La Suprema Corte ritiene che vada preferita la ricostruzione esegetica secondo cui il privilegio fondiario di cui all’art. 41, comma 2, TUB trova applicazione anche nella liquidazione controllata per le ragioni di seguito indicate. 

L’art. 270 comma 5 CCII, nel prevedere che alla liquidazione controllata “si applicano l’art. 143 in quanto compatibile e gli artt. 150 e 151”, opera un rinvio materiale e recettizio ad altra norma, senza eccezioni: si è in presenza, quindi, di una tecnica di produzione legislativa che consiste nell’individuare o nel disciplinare una determinata fattispecie richiamando le disposizioni di un altro atto normativo per esigenze di sintesi. Dunque, l’art. 270, comma 5, CCII va letto come se vi fosse trascritto l’art. 150 CCII oggetto del rinvio, compresa la previsione derogatoria. Né può ritenersi che il rinvio all’art. 150 CCI sia operato in termini di mera compatibilità perché esso è, per espressa previsione letterale,  pieno ed integrale.
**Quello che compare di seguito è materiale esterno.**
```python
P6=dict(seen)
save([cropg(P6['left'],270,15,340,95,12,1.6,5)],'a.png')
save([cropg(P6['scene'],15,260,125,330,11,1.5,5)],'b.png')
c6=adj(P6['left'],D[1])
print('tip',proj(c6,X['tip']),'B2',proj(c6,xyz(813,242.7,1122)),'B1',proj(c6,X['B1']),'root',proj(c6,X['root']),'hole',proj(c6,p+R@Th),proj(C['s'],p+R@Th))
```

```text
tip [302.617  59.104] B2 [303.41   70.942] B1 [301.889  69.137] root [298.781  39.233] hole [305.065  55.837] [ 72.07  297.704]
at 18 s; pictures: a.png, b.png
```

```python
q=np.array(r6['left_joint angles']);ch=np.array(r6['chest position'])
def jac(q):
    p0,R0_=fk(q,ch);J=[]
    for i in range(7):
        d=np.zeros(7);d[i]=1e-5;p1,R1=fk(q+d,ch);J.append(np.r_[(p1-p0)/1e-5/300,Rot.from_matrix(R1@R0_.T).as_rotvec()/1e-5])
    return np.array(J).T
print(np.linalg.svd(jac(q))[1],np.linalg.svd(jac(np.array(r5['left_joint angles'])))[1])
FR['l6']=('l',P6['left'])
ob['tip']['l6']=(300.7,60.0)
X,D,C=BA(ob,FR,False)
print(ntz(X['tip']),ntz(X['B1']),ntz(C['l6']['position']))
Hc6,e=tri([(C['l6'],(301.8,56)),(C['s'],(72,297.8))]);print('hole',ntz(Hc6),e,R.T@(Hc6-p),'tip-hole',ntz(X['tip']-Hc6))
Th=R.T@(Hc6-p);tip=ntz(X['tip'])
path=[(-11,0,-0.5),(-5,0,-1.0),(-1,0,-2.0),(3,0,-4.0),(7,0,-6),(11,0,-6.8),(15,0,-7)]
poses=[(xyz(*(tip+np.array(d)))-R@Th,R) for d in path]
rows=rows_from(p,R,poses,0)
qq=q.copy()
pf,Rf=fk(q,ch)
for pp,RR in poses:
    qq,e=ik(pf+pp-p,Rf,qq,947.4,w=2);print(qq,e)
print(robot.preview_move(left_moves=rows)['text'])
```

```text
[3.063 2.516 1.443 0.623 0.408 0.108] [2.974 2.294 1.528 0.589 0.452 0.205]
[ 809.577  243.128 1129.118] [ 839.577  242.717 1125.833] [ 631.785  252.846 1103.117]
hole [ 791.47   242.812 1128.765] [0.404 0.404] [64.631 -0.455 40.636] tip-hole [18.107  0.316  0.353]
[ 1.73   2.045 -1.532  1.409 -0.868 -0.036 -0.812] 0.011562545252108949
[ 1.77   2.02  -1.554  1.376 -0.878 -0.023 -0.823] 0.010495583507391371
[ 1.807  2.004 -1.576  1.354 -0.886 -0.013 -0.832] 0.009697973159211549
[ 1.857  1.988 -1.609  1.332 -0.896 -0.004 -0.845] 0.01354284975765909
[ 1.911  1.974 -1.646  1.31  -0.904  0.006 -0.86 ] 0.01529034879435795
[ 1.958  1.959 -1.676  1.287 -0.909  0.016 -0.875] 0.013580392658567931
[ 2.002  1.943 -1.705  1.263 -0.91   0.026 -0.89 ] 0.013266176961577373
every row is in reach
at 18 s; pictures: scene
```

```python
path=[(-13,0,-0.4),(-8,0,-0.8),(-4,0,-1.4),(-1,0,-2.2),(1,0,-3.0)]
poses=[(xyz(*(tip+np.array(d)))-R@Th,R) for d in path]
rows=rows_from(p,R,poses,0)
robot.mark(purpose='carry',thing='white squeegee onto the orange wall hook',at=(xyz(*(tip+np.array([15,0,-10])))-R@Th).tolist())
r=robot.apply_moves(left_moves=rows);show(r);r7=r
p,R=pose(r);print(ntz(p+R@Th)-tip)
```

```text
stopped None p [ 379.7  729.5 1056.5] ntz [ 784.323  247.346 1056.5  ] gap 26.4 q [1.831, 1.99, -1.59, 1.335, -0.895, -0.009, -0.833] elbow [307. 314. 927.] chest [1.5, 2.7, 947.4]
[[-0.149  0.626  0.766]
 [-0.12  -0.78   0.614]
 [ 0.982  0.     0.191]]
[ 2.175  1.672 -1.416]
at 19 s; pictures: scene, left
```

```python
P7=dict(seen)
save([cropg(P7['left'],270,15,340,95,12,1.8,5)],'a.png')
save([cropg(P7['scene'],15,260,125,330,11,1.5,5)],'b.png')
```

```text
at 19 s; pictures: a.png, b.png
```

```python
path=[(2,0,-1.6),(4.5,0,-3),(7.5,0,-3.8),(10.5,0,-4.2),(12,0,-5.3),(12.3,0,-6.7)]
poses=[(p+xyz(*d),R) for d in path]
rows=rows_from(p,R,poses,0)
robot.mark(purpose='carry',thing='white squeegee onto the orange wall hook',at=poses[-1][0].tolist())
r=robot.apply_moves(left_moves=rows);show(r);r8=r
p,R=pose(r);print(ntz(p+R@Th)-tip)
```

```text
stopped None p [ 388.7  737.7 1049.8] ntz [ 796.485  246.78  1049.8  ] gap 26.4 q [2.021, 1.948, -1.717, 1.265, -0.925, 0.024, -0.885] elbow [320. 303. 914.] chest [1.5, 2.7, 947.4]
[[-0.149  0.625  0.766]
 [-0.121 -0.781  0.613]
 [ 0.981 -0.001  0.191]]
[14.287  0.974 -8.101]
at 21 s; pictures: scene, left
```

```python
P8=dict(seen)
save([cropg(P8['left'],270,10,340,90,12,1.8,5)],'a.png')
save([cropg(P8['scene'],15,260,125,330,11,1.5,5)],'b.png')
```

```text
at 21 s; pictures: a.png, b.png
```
Poiché il richiamo all’art. 150 CCII deve intendersi riferito anche alla clausola di riserva contenuta in tale disposizione,  non può seriamente contestarsi che le specifiche deroghe normative al principio generale del divieto di iniziare o proseguire le azioni esecutive disseminate in norme speciali, tra le quali l’art 41, comma 2, TUB, pur se facenti riferimento al solo fallimento, debbano ritenersi applicabili anche alla liquidazione controllata.

L’ ulteriore argomento utilizzato dai fautori della tesi restrittiva, secondo cui se il privilegio processuale fondiario si ritenesse opponibile anche alla liquidazione controllata, si violerebbe il divieto di applicazione analogica di norme eccezionali sancito dall’art 14 prel. c.c., non convince. Sebbene l’art. 41 TUB rappresenti una norma eccezionale, insuscettibile di applicazione analogica la sua applicazione alla liquidazione controllata non consegue a un procedimento di integrazione analogica, ma è frutto della composita operazione di rinvio normativo sopra descritta. 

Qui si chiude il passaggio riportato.